I was thinking today. I suppose I should really stop saying that as I never really stop thinking, shouldn't I.
I am a foul and cowardly woman, at times. Foul because I am cowardly and cowardly because I do not understand my own heart. A friend once told me that there would be a day when I would meet someone who terrified me because we shared an unmistakable connection and that terror would make me so happy. He also counseled me that it would happen where I was least looking, when I was too busy for it to be convenient and would throw the rest of my life into chaos.
Chaos… it seems to be a resounding theme as of late, like church bells tolling across the wind, rippling through fields of wild flowers and tall grass, unseen though their passing shakes the earth. Bound behind the eyes of those that manipulate it, dance among the pattern-less threads of universal communication while paradoxically being so finely specialized.

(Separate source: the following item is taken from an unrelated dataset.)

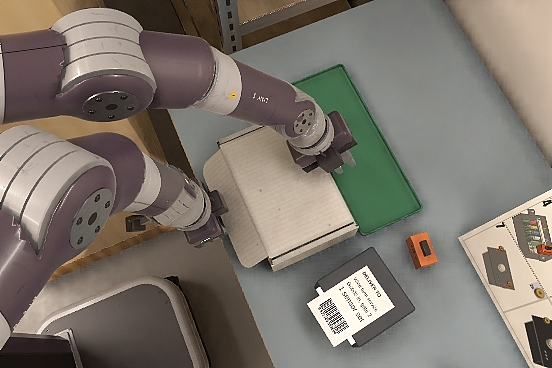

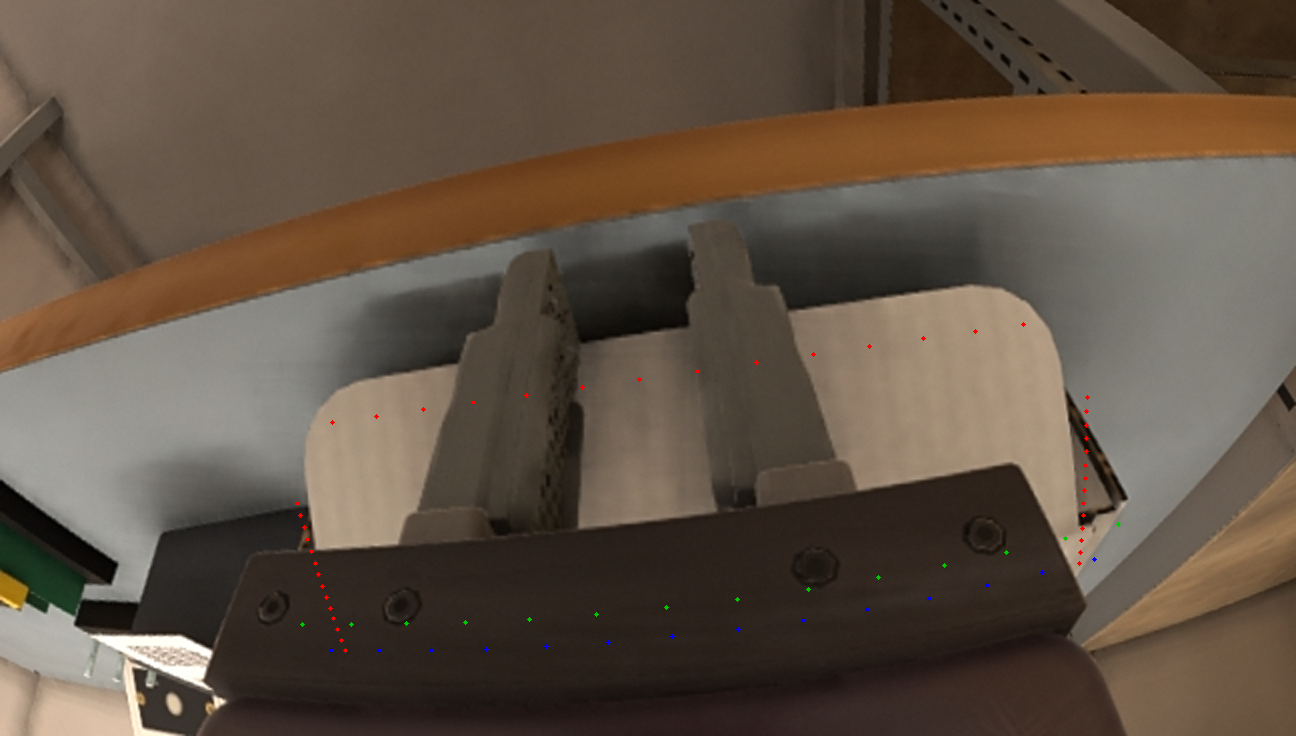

When I was little, I had a dream where a faceless shadow took my face in his hands and kissed me as if he were afraid I would break. It was an odd dream to have, kisses were things read of in fairy tales and I had never really thought of or foreseen them developing in my existence. Yet, this dream implanted itself in my mind and would raise itself up from the past on occasion as if asking, "Do you still remember?" and … the strangest thing has occurred, I awoke this morning with the taste of a kiss.
The nature of shadows is an interesting thing, they prove the solidarity of things, for the darker they are the stronger the object creating them. Shadows can never be torn from their creators; they are always linked, through the balance of light and dark, creator and creation. Shadows cannot exist without light but neither can they exist without obstruction. So it is with people.
Forever is an intimidating time span, especially if it seems there was a time before the present when things actually began forming. As if… one's spirit was carousing through the stars in preparation for it's debacle of empirical, bodily entrapment in hopes of retaining some sense of ethereal happiness.
I realize this is an extremely odd little blog I'm writing, and I expect maybe two people out in the world to read it and understand what is being said simply because they know me as well as they do. My apologies to the rest of you for being so obscure, lol.